When she came in, he had been filing the points on a circular saw blade, and when he saw her, he quickly put down his file and the blade, strode from the barn, got into his Chrysler, and started the motor. She slipped in next to him and tried to draw herself back and down into the seat. Somehow she felt he was doing a great favor for her, and in spite of his apparent cheerfulness and easy manner, she believed that the less space she took up the better.
They rode in silence for the mile and a half along the road to town, past the bleak, leafless maples and elms and clustering pines and spruce at the edge of the fields. The day was clouded over again, and everything was cast in shades of gray and tan — the dead grasses, the brush and weeds, the bony branches of the trees, even the houses and barns, trailers and cabins, that huddled in shabby groups alongside the road.

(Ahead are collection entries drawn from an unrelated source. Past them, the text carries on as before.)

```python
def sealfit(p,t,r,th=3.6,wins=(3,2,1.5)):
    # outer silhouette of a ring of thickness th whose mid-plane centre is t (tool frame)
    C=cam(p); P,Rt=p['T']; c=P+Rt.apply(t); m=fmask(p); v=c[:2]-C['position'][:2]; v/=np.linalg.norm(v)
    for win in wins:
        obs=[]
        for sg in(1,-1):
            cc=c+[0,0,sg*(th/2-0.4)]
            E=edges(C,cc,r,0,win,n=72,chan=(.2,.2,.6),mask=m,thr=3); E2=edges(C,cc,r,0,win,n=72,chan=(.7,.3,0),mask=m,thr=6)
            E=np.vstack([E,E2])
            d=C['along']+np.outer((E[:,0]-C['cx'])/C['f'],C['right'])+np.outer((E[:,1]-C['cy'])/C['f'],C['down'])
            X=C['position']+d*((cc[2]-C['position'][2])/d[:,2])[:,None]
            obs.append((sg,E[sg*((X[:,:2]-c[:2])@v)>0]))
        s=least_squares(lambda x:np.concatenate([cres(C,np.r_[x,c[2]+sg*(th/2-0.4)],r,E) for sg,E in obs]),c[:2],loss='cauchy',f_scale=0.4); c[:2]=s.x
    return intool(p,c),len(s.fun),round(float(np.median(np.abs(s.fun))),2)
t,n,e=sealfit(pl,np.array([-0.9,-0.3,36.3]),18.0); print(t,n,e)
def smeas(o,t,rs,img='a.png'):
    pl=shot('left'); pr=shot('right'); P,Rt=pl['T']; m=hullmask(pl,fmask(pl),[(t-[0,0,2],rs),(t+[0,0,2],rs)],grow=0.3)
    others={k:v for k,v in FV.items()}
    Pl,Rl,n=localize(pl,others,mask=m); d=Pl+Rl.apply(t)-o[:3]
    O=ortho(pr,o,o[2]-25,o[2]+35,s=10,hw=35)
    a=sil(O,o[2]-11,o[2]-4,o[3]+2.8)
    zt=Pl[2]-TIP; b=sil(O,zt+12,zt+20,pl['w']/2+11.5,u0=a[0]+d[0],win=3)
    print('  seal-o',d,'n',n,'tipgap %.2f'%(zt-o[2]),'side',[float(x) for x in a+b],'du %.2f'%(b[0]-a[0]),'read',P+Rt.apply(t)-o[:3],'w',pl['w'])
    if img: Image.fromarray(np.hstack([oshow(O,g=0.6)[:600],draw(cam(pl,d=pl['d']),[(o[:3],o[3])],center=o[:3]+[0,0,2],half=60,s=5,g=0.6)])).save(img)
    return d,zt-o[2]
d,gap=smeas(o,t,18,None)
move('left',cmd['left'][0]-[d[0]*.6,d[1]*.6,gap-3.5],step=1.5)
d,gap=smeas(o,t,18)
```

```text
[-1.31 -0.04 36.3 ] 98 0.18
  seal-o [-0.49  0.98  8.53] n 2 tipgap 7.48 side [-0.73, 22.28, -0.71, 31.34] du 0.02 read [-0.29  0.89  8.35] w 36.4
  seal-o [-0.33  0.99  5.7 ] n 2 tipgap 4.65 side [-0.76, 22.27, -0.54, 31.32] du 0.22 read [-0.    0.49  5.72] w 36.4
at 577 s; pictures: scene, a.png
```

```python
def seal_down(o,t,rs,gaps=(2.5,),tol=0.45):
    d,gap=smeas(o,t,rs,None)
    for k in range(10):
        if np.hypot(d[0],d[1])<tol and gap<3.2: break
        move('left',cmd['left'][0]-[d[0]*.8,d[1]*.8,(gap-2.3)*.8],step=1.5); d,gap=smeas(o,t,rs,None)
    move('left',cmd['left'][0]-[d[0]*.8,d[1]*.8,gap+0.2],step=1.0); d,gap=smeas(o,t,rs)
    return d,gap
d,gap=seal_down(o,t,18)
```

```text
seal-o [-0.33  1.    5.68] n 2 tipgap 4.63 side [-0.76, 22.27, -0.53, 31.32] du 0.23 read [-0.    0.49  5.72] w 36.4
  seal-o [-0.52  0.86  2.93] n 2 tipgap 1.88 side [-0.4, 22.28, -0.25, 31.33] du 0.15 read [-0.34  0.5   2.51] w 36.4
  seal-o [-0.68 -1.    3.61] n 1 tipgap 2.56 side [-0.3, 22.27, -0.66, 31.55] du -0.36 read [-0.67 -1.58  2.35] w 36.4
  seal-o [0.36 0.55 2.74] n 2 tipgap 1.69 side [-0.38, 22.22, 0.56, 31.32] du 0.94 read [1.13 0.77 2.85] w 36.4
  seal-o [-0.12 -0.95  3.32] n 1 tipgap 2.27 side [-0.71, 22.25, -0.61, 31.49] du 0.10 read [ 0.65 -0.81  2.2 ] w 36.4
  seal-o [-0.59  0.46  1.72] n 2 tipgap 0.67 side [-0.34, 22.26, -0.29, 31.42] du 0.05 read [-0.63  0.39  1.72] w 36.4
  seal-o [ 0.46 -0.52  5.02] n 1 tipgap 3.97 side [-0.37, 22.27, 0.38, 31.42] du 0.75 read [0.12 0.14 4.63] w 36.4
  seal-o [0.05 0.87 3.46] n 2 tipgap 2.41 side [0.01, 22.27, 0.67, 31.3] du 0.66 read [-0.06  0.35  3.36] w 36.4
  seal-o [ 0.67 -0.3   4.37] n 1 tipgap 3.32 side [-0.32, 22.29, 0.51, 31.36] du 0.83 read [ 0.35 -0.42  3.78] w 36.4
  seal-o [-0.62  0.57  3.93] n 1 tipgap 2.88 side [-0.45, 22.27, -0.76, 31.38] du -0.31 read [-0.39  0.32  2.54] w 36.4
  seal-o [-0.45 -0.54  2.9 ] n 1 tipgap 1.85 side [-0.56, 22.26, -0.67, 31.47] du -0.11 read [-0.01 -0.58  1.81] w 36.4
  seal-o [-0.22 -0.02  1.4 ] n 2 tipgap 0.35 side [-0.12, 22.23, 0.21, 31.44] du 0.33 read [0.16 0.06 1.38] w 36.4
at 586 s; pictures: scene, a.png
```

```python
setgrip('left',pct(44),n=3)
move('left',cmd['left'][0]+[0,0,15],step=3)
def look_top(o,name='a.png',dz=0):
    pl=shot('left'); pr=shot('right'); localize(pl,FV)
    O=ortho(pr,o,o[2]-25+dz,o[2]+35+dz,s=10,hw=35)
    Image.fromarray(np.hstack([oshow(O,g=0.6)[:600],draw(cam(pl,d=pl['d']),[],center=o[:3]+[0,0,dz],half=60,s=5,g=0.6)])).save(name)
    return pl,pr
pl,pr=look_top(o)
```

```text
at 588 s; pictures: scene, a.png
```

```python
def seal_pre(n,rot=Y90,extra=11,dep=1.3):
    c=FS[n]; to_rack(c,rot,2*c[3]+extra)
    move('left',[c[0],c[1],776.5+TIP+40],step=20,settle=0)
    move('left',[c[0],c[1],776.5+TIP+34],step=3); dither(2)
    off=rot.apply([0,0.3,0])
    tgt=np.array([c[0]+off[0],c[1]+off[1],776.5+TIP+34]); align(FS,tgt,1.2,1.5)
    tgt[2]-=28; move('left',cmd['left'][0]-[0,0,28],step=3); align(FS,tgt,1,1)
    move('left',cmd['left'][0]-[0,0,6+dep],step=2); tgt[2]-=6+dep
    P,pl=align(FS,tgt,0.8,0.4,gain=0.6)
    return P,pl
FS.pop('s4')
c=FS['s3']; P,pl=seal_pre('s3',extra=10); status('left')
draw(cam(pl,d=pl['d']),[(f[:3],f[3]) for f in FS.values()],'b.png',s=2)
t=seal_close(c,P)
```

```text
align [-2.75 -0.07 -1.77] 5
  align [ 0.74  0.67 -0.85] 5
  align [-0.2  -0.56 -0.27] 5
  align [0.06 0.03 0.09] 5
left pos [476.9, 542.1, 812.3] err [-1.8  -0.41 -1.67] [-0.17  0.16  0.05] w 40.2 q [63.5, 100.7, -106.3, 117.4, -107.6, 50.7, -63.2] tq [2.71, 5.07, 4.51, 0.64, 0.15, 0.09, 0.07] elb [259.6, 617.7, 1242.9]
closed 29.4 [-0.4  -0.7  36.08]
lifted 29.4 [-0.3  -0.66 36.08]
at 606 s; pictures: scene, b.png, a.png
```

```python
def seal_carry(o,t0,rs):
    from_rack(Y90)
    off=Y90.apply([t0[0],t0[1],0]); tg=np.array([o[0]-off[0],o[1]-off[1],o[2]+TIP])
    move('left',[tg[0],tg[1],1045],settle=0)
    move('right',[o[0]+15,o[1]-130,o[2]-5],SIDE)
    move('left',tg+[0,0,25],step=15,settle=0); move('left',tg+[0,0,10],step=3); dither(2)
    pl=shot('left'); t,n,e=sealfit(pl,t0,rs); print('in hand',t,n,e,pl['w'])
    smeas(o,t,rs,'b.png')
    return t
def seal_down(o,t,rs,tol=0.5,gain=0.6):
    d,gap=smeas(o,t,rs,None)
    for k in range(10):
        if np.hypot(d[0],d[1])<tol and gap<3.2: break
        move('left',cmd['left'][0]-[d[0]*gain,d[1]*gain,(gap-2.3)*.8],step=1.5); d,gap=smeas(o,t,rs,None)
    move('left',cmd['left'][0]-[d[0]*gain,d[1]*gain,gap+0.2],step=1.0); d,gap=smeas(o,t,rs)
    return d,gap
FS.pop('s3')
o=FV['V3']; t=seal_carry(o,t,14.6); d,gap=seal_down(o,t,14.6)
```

The First Congregational Church, located at the center of the village and facing the Parade, a square patch of open ground, was shaped like a long barn with a bell tower at one end. Though it was painted white, in the chill light it looked cement-gray and somber, more like a mausoleum than a barn or church. A dozen or so cars and pickup trucks, and a single black hearse, were parked on the road outside the church, and Hamilton had to pull out into the middle of the road to get past. But as he started to slow and stop at the end of the line of cars, a short, stout woman, then a tall, gaunt woman, followed by a thick man and two brittle-looking teen-aged boys, got out of a station wagon with a blue light on top. Hamilton drew in just beyond the car and came to a stop.